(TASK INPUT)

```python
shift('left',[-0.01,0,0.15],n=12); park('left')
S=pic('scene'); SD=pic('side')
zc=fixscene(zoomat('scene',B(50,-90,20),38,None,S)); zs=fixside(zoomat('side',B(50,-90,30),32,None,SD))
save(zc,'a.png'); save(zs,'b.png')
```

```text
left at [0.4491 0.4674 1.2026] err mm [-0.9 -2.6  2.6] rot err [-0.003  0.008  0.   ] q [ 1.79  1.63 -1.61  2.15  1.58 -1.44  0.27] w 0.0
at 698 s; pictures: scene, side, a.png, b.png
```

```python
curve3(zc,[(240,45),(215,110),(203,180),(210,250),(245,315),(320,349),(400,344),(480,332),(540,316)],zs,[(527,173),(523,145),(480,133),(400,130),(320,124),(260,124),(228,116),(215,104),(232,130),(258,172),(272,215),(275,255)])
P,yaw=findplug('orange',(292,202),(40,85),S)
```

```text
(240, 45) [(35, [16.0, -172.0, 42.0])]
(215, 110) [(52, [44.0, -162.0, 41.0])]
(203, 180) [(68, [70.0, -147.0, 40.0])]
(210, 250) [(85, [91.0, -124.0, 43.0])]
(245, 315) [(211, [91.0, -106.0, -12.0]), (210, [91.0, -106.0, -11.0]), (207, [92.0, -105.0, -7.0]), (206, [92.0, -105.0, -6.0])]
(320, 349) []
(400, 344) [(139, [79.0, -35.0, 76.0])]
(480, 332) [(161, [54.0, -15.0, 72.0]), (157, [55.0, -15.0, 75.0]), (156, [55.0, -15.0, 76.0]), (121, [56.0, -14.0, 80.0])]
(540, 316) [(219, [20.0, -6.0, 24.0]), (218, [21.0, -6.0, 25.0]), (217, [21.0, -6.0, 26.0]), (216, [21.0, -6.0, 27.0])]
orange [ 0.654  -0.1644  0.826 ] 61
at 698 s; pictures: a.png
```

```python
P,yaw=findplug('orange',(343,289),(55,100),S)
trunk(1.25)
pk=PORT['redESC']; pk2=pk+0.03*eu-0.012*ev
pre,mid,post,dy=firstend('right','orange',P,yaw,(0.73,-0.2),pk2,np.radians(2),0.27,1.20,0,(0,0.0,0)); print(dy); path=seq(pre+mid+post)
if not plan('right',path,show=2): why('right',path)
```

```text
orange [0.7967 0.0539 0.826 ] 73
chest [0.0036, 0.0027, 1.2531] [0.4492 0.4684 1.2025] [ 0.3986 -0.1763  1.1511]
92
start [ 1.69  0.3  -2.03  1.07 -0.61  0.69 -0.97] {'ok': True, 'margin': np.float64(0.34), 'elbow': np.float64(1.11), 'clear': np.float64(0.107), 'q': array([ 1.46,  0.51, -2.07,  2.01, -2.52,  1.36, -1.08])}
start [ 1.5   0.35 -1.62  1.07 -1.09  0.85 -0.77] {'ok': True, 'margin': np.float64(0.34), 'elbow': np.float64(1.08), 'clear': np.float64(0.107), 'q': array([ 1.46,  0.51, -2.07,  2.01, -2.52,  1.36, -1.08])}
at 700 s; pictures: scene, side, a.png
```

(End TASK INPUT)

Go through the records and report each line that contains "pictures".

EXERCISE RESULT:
at 698 s; pictures: scene, side, a.png, b.png
at 698 s; pictures: a.png
at 700 s; pictures: scene, side, a.png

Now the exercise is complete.